Dito isso, tenho plena consciência de que há momentos em que a vida exige ação e confronto. Da mesma forma como o fazer acontecer, tomado como um valor em si, parece-me levar a uma agitação estéril e sem sentido, o deixar acontecer levado ao extremo pode desembocar na inércia e na estagnação.

Para mim, o que havia e o que há de problemático na ideia de fazer acontecer é menos a ação em si do que sua associação com uma ideia do masculino que sempre me oprimiu. Não por acaso, mulheres assertivas costumam ser acusadas de terem se “masculinizado”, o que evidentemente não está de acordo com o papel de gênero que se espera delas. Do mesmo modo, eu me sentia diminuído como homem por não me sentir capaz de ser mais firme nas minhas atitudes.

Hoje em dia, eu felizmente sofro bem menos com isso. Por um lado, aprendi a respeitar mais as pessoas que fazem acontecer. Por outro, aprendi a respeitar também a minha tendência em deixar acontecer e a não mais vê-la como uma fraqueza, uma falha, um defeito de fabricação da minha masculinidade deficiente. Pois deixei de acreditar que exista um molde da masculinidade do qual eu me desviei, assim como não existe um molde do feminino.

Existem corpos no mundo, corpos singulares com suas possibilidades e seus limites, e esses corpos atravessam o tempo e são atravessados por ele, às vezes se combinam, às vezes se chocam, sempre se transformam.
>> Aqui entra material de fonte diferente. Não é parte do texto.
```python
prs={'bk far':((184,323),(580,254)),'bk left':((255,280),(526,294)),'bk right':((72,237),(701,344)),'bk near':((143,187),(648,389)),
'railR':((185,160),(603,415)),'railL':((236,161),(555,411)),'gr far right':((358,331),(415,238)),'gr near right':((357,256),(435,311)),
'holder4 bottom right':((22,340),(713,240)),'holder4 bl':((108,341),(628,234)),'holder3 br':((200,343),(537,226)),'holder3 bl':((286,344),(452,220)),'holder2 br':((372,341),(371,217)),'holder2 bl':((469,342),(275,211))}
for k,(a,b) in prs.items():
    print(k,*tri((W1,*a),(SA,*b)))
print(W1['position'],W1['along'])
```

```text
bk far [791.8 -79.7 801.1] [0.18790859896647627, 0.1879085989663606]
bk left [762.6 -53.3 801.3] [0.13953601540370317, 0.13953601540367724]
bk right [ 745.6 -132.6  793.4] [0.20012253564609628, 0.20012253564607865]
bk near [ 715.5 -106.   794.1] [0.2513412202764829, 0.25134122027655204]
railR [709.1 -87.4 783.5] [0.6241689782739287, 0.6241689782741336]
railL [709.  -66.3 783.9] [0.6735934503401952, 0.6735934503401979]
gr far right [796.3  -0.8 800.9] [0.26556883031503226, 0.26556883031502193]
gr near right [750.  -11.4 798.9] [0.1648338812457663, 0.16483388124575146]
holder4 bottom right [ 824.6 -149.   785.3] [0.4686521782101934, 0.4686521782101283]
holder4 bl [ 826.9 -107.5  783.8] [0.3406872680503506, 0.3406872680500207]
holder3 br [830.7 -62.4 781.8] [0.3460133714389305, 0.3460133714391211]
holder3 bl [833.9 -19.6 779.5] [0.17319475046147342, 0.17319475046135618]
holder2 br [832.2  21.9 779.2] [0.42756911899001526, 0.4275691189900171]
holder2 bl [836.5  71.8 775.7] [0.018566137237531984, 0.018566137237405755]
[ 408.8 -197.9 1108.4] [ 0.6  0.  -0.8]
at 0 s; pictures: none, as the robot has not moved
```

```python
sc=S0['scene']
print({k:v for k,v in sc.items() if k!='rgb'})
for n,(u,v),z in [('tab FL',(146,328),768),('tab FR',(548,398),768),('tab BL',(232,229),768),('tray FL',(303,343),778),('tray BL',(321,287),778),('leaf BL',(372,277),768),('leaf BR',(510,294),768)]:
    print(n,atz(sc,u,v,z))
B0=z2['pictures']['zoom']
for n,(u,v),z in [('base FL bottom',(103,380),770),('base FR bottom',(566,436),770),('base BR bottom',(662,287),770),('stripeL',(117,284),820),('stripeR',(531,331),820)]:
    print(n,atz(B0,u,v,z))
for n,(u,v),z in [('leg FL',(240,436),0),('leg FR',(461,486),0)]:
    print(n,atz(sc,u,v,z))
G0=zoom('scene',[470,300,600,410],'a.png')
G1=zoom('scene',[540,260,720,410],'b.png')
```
E, nesse processo incessante, nós como humanos temos a capacidade de intervir com consciência, de decidir quando e como intervir, e porquê.

No fundo, o que me incomoda no culto indiscriminado da ação é o fato de que muitas vezes ela é mera reação. E, quando reagimos sem pensar, movidos apenas pela necessidade de fazer alguma coisa (talvez apenas para provar aos outros e a nós mesmos que não somos uns bananas e não levamos desaforo para casa), normalmente continuamos presos a uma lógica que nos é imposta de fora, perpetuando um ciclo que nos mantém no mesmo lugar. A budista Pema Chödron chama isso morder a isca.

Às vezes, a ação se impõe como necessária e urgente (e, na esfera coletiva, temos vivido tempos assim). Outras vezes, é necessário esperar que as coisas sigam o seu curso, as plantas cresçam, os frutos amadureçam, os alimentos cozinhem, o poço se encha de água, o bebê se forme no útero. O tempo tem seu tempo e, se a gente se permitir resistir ao impulso de agir e parar para simplesmente observar o que nos cerca, poderá perceber o quanto pode ser gostoso sentir a sua mão nos modelando.

PS –  A trilha sonora de hoje traz as duas músicas que inspiraram esse texto: “Deixe”, com Almerio e Martins, e uma gravação do Zé Ramalho de “Pra não dizer que não falei das flores”. E de brinde incluí também “Timoneiro”, com o maravilhoso Paulinho da Viola.

 

 

 

Uma resposta

  1. Embora atrelem o “pragmatismo” como um viés da virilidade, eu diria que esteja mais para a personalidade, tanto que há “Matriarcas” com feminilidade e, “tudo bem” haver ou ter havido mulheres assim! E quando a gente “se antecipa” a um momento “futuro” se evita desgastes, muitas vezes: vindo de família numerosa, sempre quis buscar “meu cantinho” e que bom eu ter pensado assim! Hoje, posso assistir decisões tomadas pela minha irmandade sobre o imóvel de herança Sem me desgastar, até porque serão meus herdeiros no futuro!!! E o tempo, eu diria ser o chamado “fiel da balança”, trazendo a compreensão que podemos conviver com pessoas por longas décadas mas afirmar conhecê-las, nem sempre poderemos afirmar que as conhecemos “plenamente”!!!